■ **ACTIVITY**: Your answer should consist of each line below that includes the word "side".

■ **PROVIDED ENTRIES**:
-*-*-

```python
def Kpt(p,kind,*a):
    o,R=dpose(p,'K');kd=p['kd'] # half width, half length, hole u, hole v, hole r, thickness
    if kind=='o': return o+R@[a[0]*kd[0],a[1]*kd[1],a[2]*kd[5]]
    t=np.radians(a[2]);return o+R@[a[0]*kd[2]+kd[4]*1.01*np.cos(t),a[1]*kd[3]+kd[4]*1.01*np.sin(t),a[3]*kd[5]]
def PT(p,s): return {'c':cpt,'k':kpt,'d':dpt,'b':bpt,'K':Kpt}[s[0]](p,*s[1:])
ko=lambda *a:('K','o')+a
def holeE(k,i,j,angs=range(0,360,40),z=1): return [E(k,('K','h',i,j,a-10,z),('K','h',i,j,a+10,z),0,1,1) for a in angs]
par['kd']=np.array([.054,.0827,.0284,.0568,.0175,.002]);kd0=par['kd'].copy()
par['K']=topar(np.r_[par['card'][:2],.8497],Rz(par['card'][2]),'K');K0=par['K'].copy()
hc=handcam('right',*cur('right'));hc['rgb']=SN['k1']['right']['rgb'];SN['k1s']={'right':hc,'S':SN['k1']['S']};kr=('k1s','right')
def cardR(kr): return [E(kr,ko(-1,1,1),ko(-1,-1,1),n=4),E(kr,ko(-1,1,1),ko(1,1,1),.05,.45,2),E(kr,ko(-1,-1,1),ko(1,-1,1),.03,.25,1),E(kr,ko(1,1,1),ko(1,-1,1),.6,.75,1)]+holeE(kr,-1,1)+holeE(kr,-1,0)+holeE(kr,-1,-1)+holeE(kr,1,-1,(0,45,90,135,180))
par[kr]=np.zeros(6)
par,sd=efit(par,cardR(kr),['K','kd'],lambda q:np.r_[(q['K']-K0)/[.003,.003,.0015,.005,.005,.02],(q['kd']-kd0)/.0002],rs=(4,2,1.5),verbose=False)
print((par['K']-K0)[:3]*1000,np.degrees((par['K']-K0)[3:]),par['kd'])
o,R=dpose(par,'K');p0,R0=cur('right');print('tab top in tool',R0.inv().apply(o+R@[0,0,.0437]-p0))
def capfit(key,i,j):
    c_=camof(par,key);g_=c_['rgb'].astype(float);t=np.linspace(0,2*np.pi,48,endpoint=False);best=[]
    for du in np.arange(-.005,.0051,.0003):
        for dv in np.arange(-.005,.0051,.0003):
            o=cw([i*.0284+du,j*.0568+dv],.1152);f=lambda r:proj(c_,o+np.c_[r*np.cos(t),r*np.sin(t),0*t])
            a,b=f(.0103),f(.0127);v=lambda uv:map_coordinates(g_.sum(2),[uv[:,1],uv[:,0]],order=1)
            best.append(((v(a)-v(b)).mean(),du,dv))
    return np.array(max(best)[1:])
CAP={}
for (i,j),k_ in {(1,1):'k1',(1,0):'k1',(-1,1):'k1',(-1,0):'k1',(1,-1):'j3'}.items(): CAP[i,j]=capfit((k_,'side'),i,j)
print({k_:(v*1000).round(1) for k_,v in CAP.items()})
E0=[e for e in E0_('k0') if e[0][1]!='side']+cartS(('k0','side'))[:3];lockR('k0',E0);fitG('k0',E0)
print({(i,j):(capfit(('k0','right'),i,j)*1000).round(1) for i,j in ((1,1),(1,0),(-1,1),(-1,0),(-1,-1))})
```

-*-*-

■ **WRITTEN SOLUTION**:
for (i,j),k_ in {(1,1):'k1',(1,0):'k1',(-1,1):'k1',(-1,0):'k1',(1,-1):'j3'}.items(): CAP[i,j]=capfit((k_,'side'),i,j)
E0=[e for e in E0_('k0') if e[0][1]!='side']+cartS(('k0','side'))[:3];lockR('k0',E0);fitG('k0',E0)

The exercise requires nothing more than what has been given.